Выбрать главу

Рубина Дина

Я - офеня

Дина Рубина

Я - офеня

Я: "...ходебщик, контюжник, разносчик с извозом, коробейник и мелочник, щепетильник, торгаш в разноску и в развозку по малым городам, селам, деревням, с книгами, бумагой, иглами, сыром и колбасой, серьгами и колечками".

(В.И. Даль)

Я - офеня.

Сыр и колбаса, положим, нарезаны на бутерброды и лежат в сумочке на случай опоздания самолета (поезда, автобуса), серьги в ушах, а колечки - на пальцах...но в остальном я, конечно, тот самый ходебщик, торгаш в разноску и развозку по малым и большим городам.

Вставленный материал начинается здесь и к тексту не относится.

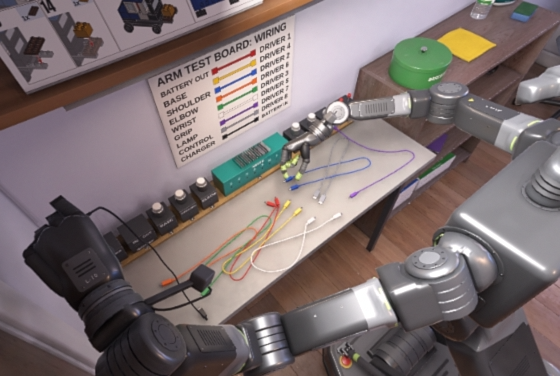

То есть, я - разъездной себе литератор, промышляющий на собственных вечерах продажей собственных книг. Такова реальность моего бытия.

На этих днях в Москве у меня выходит книга. По договору с издателем я должна получить определенное количество экземпляров. Моя московская приятельница ругает меня по телефону.

- Почему вы не настояли на гонораре! - возмущается она, - На черта вам книги сдались, торговать вы ими станете, что ли?

И я, запнувшись на мгновение, смущенно:

- В общем-то...да. Стану.

Вернулся из очередной гастрольной поездки Игорь Губерман, позвонил и сказал:

- Чего ты сидишь? Езжай в Германию, там сейчас все только разворачивается, куча нашего народу подвалила. Заработаешь, я наводки дам. Дранг нах остен, говорит, - Гот мит унц, Германия превыше всего.

- Ты-то как съездил? - спрашиваю.

- Сорок концертов. Теперь, - говорит, - я понимаю, почему публичные девушки наутро бывают угрюмы... Ты после окончания турне не сразу возвращайся, добавь себе дня три.

- На музеи-экскурсии? - спрашиваю.

- Какие музеи! Будешь спать и пить. Пить и спать. Чтоб расслабиться.

- Чего пить? - не поняла я.

- Водку, дура! - проговорил он устало.

...Иногда я думаю - ну что ж, ведь вот и артисты живут этой собачьей разъездной жизнью, и ничего, радуются гастролям, выходу на сцену, лицам в зале...

Хотя, и у них всякое бывает. Актер Женя Терлецкий рассказывал, как однажды они с театром возвращались поездом в феврале из Сочи, с довольно неудачных гастролей.

Вышел он в тамбур покурить, а там, в характерной такой присядке - на корточках - сидит ну явно уголовный элемент, и тоже курит. И Женька стоит, курит. Тот спрашивает - что, мужик, хмурый такой? Женька говорит - мол, так и так, возвращаюсь с неудачных гастролей.

Тот присвистнул, сплюнул и говорит: - Ну ты даешь, мужик! Кто же в Сочи в феврале на "гастроли" ездит!

А когда Женька, улыбнувшись, объяснил - что это за гастроли, тот задумался, покивал и говорит: - Интересная у тебя профессия, мужик. Вот у меня братан артист, так я его пять лет не видел, и ни хера не соскучился!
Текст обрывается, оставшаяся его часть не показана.